The current, and unscheduled, closure of the the Suez Canal will cause shortages of products, from agricultural products, livestock to computer parts, car parts, wines and all smartphones coming out of Asia. The list of affected goods is long.

The obvious solution (try another route) will just delay shipping longer and further delay the arrival of ships and containers. The longer routes also add additional cost. The return journeys will also be delayed, etc, etc. About 80% of the world’s total trade, by volume, travels by sea.

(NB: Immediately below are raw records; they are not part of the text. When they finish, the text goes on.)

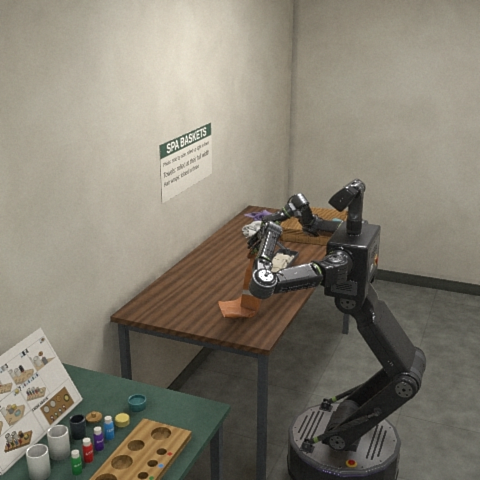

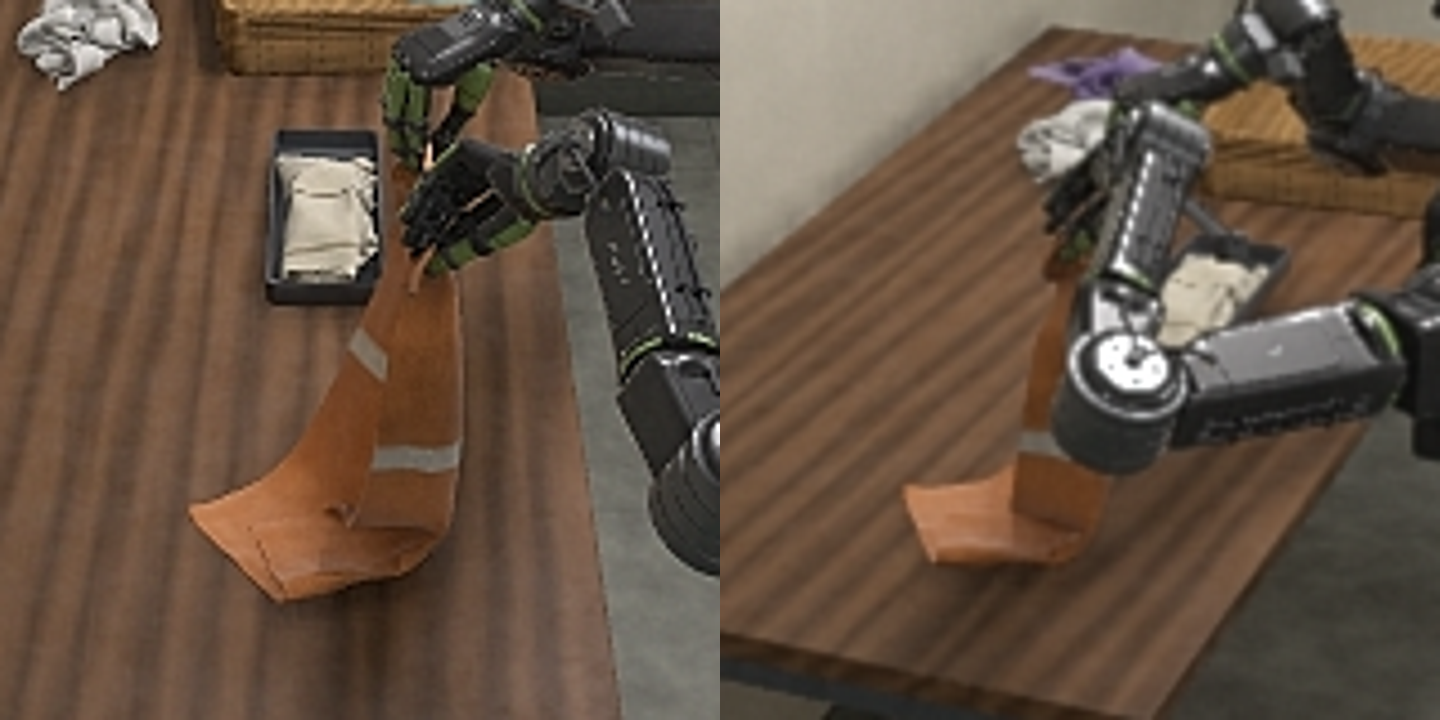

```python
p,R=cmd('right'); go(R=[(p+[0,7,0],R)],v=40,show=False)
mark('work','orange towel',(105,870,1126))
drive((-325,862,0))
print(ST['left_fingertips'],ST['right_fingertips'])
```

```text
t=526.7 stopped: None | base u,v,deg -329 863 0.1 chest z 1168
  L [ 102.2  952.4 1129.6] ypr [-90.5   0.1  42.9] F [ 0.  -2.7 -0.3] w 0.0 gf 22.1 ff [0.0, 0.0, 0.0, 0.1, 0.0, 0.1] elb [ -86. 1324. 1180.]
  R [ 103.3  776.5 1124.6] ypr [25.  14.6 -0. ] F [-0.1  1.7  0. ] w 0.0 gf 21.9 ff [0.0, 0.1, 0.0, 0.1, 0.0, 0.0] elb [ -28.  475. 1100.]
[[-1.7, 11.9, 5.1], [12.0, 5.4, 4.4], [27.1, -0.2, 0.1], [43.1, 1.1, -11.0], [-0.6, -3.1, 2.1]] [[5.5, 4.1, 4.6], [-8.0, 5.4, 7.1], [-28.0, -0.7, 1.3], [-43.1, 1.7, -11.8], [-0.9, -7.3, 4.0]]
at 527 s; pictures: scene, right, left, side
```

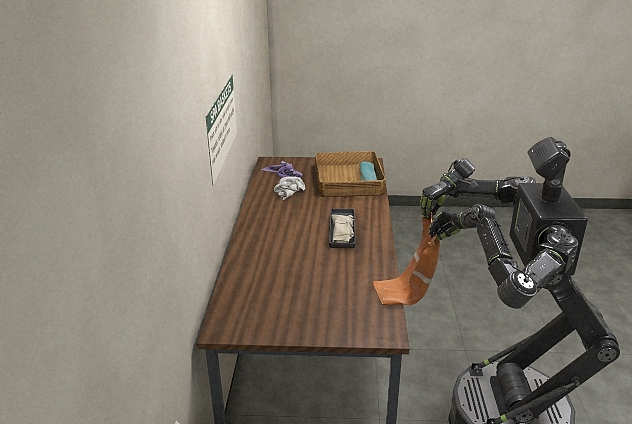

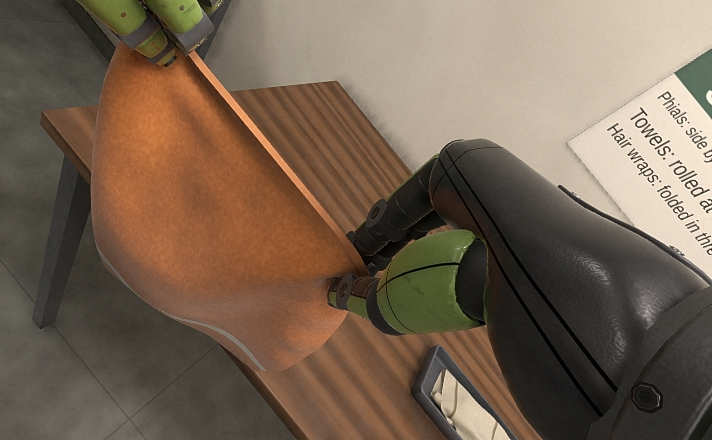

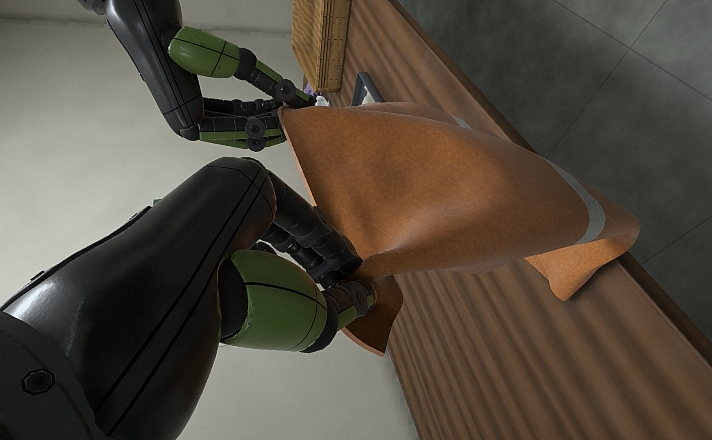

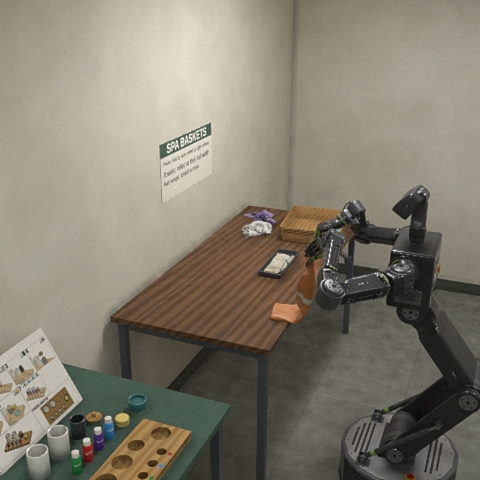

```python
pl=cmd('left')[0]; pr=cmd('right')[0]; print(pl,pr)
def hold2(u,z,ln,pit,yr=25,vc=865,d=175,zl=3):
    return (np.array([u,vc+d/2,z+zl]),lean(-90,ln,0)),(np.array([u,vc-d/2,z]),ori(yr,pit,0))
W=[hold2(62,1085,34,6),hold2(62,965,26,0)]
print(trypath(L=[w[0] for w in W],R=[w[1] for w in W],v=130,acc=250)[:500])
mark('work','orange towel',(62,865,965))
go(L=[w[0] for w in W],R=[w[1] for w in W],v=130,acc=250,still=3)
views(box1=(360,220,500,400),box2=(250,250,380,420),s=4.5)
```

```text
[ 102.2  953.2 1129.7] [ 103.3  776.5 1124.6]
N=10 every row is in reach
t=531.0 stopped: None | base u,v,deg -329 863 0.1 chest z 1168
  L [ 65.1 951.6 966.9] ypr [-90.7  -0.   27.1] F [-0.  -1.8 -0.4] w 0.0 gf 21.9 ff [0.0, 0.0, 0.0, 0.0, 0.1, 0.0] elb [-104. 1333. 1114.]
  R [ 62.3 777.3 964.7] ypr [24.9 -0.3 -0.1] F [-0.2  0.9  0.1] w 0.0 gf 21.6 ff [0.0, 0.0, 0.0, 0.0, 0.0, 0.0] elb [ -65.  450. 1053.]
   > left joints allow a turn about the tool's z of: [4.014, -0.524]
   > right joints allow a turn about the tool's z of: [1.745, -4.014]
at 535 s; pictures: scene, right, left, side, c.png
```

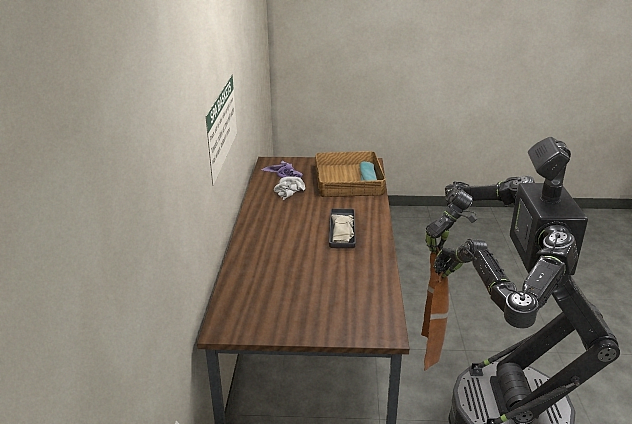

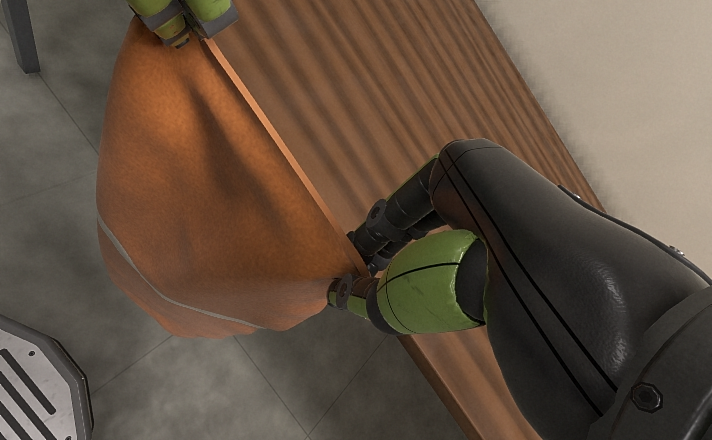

There are also some key indicators which could be hugely affected by this one ship blocking the Suez Canal. The ‘Fed’ (the US Federal Bank Board) has been fearful of inflation kicking in which could trigger a number of financial pillars – one being a shock to the US stock market. Rising costs will put additional pressure on inflation and leave the Fed less room to move to counteract any major reversal in the US share market.